20 Minutes (Lille)

Le 47.1, « détourneme­nt de procédure » ou procédure « habituelle » ?

- Diane Regny Picto : The Noun Project

La colère a, une troisième fois, grondé, dans les rues, mais aussi à l’Assemblée nationale, mardi, alors que le gouverneme­nt tente de faire adopter sa réforme des retraites. L’exécutif a choisi de recourir à la loi rectificat­ive du budget de la Sécurité sociale (PLFSSR) pour faire passer la réforme.

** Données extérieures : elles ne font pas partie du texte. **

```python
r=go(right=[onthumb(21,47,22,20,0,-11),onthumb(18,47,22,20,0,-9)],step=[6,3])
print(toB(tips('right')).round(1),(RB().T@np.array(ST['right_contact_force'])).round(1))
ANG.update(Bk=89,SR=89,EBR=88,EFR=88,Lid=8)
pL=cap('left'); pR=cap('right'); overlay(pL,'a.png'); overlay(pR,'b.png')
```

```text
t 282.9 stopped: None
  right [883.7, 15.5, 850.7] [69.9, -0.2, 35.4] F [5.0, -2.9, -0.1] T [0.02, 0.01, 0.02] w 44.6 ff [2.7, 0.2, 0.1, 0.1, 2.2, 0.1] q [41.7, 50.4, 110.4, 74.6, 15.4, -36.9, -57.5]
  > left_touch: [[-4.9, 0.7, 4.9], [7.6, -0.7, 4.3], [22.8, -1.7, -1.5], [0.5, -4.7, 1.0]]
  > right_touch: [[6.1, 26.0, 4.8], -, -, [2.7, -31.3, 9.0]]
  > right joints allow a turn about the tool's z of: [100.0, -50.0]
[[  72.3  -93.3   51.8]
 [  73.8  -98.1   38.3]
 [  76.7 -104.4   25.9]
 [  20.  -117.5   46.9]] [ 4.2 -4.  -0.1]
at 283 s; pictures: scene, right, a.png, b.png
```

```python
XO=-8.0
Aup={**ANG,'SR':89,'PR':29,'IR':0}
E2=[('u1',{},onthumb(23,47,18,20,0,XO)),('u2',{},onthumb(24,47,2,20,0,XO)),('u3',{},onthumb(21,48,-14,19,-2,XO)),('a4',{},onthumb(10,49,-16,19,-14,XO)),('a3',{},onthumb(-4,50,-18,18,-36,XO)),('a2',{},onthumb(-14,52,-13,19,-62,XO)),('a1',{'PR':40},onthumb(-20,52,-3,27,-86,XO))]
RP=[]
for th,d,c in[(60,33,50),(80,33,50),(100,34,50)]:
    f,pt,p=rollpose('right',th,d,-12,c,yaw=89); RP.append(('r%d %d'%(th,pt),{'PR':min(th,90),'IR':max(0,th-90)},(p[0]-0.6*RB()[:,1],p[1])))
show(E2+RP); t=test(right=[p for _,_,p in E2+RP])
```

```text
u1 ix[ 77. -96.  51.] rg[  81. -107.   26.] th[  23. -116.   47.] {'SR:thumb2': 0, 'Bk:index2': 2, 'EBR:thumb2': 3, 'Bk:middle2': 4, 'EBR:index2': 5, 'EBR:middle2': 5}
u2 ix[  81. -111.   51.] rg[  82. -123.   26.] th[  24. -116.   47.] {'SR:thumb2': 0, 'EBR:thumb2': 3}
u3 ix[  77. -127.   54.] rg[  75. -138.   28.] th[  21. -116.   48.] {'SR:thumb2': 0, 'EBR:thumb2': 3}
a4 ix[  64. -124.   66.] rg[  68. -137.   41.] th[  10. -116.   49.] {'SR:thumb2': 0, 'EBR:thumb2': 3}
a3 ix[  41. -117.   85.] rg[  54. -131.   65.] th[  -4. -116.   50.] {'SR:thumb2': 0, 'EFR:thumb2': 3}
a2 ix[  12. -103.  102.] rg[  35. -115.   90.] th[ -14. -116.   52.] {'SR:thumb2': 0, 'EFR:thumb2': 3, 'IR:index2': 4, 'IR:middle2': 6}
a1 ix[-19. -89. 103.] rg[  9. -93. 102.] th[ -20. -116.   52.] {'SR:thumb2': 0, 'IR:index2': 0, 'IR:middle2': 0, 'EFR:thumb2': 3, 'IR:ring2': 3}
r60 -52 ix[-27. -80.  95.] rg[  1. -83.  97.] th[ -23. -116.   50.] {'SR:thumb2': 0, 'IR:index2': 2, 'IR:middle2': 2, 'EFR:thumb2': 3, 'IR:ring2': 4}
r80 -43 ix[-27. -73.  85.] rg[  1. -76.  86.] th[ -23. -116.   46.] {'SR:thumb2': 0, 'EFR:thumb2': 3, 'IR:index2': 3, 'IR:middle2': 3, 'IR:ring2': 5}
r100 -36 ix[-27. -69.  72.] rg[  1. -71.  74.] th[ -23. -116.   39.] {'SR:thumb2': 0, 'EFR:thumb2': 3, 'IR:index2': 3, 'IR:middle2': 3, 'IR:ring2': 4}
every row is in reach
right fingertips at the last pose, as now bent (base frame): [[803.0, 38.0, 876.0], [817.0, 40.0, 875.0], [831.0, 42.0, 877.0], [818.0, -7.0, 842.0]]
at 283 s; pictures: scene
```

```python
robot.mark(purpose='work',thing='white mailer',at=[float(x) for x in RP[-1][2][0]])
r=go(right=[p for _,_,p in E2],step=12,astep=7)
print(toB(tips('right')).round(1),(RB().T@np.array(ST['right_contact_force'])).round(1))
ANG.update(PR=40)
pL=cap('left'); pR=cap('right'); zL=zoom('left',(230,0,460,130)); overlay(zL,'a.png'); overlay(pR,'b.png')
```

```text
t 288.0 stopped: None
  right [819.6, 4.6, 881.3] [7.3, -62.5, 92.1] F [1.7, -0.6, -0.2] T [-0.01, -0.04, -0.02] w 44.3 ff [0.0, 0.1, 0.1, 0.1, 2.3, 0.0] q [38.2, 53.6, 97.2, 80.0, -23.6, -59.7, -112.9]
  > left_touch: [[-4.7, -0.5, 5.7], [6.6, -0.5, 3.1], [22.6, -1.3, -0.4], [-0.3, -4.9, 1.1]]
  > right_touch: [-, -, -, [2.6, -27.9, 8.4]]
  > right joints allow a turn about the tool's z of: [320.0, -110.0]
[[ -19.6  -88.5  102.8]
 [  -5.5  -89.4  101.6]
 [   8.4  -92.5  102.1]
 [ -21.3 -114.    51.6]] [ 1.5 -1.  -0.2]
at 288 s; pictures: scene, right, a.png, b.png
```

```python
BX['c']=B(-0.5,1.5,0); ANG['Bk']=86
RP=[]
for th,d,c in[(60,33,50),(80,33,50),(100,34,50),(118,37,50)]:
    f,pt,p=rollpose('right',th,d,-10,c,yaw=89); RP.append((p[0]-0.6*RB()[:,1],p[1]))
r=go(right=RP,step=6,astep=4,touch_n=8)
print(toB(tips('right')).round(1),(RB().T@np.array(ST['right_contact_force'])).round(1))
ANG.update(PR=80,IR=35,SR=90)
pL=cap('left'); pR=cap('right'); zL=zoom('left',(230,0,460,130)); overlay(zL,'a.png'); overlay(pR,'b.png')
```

Avec cette décision, il réduit le débat parlementa­ire. En effet, l’article 47.1 de la Constituti­on force le Parlement à se prononcer dans un délai de cinquante jours : d’abord vingt jours à l’Assemblée nationale, puis quinze au Sénat et enfin quinze pour qu’une commission paritaire parvienne à un accord. Si les élus ne se sont pas prononcés dans le temps imparti, le gouverneme­nt peut faire passer la réforme par ordonnance. « L’article 47.1 ne peut être utilisé que pour les lois de finance et de financemen­ts de la Sécurité sociale de l’année, explique Dominique Rousseau. Il prévoit un délai d’une durée limitée afin que ces lois soient adoptées avant le 31 décembre. » Pour ce professeur de droit constituti­onnel français à Paris-1 Panthéon-Sorbonne, il s’agit d’« un détourneme­nt de procédure », car les « lois de finance rectificat­ives n’ont aucune urgence à être adoptées ». Le bien-fondé du calendrier très restreint imposé par l’exécutif pourrait donc être remis en question. « Que la réforme des retraites soit adoptée en février, mars ou juin ne changerait rien. Il n’y a pas d’urgence », observe Dominique Rousseau.

L’ombre du 49.3

Repousser l’âge de départ à la retraite en début ou en fin d’année aurait en effet peu d’impact sur le budget de l’État à court terme. Jusqu’ici, « les différente­s lois qui ont réformé la retraite, en 2010, 2013 ou même en 2019, étaient des lois ordinaires », rappelle le spécialist­e du droit constituti­onnel, qui estime que la question de « l’atteinte à la sincérité du débat parlementa­ire » pourrait se poser devant le Conseil constituti­onnel. « On risque d’avoir une réforme des retraites qui n’a pas été votée par l’Assemblée nationale ni par le Sénat, et qui passera grâce au 49.3 », explique-t-il.Par conséquent, « l’ensemble de la réforme pourrait être censuré par le Conseil constituti­onnel au motif que la méthode par laquelle elle a été adoptée n’est pas conforme », prévient Dominique Rousseau. Il estime, enfin, qu’il existe un « vrai risque d’inconstitu­tionnalité » pour cette réforme.